RIYADH: Expatriate remittances from Saudi Arabia surged to SR144.2 billion ($38.45 billion) in 2024, a 14 percent increase over the preceding year, according to recent data.
Figures from the Saudi Central Bank, also known as SAMA, revealed that this figure is the highest in three years. In December alone, non-Saudi transfers totaled SR14.02 billion, a 31.7 percent increase on the same month last year.
Remittances sent abroad by Saudi citizens reached a two-year high in 2024, totaling SR68.61 billion — a 10.74 percent increase compared with 2023, according to SAMA data.
In December, these transfers surged to their highest monthly value in more than seven years, reaching SR7.66 billion.
Thamer Al-Harbi, an expert on remittances, told Arab News that this significant surge can be largely attributed to the robust growth of the Saudi economy, driven by Vision 2030 projects.
He flagged up the “high demands to get (laborers) from different levels and skills and from many parts in the world,” adding that the statistics underline an increase in non-Saudi workers.
As these projects continue to expand, they require skilled and unskilled workers from all over the world, leading to a significant increase in the foreign workforce.
He also explained that expatriates sending money “to their loved ones” during the holiday season largely drove the 31.7 percent annual surge in December.
Reflecting on how economic and regulatory trends in Saudi Arabia and the recipient countries affect remittance fluctuations, he said: “It is playing a role. For example, the stability of their currency will reflect on remittance through banking channels as they trust the currency and they get a good rate.”

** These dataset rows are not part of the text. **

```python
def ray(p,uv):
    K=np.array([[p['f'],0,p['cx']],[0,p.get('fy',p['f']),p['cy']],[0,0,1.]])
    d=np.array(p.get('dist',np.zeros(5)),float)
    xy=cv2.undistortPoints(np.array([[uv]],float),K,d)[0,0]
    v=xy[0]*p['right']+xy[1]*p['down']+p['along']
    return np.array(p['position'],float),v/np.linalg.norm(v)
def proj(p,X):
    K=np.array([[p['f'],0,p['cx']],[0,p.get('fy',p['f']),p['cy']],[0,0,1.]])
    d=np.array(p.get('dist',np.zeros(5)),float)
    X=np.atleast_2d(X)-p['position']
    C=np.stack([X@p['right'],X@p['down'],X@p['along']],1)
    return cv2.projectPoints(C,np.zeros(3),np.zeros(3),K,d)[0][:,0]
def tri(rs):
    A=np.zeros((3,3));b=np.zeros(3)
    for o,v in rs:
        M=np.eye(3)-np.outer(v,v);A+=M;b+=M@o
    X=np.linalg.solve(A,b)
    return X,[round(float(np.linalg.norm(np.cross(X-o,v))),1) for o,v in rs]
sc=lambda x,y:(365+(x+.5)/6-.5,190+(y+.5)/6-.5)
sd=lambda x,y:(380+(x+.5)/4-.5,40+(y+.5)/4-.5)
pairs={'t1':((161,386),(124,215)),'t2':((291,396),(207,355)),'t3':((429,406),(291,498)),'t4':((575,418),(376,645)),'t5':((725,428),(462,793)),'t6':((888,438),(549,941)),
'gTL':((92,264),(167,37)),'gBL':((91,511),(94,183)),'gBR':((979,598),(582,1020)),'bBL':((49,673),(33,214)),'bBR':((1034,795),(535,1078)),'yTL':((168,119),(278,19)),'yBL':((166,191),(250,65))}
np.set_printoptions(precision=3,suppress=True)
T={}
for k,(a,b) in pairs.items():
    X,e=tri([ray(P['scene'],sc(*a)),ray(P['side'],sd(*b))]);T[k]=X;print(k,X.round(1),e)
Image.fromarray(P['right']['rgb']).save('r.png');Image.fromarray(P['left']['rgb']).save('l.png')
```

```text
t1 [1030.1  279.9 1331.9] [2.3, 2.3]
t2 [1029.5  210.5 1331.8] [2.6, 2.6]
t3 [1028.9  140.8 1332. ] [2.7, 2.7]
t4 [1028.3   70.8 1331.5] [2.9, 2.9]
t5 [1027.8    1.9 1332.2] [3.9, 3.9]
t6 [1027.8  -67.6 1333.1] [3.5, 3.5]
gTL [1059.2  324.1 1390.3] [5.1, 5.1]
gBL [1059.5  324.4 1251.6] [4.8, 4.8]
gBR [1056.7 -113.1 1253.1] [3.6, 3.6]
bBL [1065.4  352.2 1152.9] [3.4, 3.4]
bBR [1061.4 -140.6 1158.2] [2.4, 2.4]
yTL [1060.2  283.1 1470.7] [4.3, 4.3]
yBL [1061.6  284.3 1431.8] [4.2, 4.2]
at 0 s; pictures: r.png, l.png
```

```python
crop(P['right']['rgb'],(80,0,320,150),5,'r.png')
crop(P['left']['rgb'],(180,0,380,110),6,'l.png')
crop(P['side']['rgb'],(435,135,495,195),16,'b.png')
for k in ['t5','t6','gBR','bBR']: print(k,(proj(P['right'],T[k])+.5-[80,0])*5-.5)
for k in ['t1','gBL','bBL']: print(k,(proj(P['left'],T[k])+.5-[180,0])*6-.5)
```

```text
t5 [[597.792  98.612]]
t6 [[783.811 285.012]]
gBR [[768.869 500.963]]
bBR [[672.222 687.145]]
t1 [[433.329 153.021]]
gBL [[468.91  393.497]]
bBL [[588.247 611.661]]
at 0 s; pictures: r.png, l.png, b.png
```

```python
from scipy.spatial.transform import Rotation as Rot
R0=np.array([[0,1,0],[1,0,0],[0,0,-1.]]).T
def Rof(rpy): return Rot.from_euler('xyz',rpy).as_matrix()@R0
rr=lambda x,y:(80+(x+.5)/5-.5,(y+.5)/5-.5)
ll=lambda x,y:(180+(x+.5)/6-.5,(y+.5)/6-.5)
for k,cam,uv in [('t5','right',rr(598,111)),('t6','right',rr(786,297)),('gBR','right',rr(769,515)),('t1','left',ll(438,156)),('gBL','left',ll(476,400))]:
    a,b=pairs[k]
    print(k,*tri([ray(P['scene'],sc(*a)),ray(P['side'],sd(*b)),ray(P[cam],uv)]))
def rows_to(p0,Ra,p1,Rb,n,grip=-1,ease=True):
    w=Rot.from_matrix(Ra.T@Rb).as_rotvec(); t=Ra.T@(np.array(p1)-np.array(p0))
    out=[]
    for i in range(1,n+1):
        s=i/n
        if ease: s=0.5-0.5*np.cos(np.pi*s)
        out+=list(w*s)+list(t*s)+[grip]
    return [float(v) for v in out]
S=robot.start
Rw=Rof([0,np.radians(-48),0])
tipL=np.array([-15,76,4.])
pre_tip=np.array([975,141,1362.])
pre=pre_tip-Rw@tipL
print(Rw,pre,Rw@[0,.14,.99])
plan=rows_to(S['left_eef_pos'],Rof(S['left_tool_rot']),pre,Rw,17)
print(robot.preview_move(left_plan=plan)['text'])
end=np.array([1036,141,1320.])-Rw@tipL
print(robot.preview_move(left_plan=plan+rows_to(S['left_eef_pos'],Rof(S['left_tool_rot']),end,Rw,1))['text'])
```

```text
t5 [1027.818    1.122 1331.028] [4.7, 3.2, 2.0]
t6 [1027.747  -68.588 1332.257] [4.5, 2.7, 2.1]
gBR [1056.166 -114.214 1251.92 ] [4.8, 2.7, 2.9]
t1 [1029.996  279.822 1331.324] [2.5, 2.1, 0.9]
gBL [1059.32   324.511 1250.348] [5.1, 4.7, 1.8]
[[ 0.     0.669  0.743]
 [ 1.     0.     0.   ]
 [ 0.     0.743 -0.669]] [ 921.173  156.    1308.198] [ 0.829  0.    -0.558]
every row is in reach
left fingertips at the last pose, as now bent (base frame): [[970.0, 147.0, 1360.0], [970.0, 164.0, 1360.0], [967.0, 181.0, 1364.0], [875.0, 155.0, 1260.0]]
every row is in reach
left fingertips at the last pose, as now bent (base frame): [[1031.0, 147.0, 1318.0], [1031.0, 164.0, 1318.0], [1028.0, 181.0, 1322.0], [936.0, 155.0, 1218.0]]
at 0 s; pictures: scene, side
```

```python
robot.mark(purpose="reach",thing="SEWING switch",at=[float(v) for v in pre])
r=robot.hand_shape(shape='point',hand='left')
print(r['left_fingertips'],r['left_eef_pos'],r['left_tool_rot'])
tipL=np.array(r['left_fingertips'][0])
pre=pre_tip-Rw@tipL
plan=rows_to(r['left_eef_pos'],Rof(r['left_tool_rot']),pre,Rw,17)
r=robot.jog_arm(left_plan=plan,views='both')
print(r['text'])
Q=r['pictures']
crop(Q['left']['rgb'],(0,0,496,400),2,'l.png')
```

The expert said that the top destinations for remittances from Saudi Arabia align closely with the largest expatriate communities in the Kingdom.
FAST FACT
Remittances sent abroad by Saudi citizens reached a two-year high in 2024, totaling SR68.61 billion — a 10.74 percent increase compared with 2023, according to SAMA data.
Citing data from the General Authority for Statistics, he noted that the five largest expatriate groups in Saudi Arabia are from Bangladesh, India, Pakistan, Egypt, and the Philippines.
These same countries are among the primary recipients of remittances, particularly for person-to-person transfers. The strong presence of these communities, coupled with family obligations and economic ties, continues to drive significant money flows to these destinations.
“The fintech post-COVID played a role in easing the customer experience, speeding up the movement of money to global bank accounts, and saving time by allowing senders to use the service at home without visiting centers or waiting in long queues,” Al-Harbi added.
“Today, most of the apps even provide the service in different languages, which gives customers the confidence to do this by themselves,” he said.
To explain the surge in transfers by Saudis, Al-Harbi said that the Kingdom’s citizens usually transfer to relatives abroad in Europe or the US to pay for tuition and bills related to their properties.
Advances in blockchain technology and compliance solutions driven by artificial intelligence are enhancing the efficiency and security of cross-border transactions, according to a report by IBS Intelligence released in July. These innovations are crucial for improving financial inclusion and supporting the growth of the digital economy in the Middle East. Several fintech companies are driving this transformation, particularly in the realm of cross-border payments.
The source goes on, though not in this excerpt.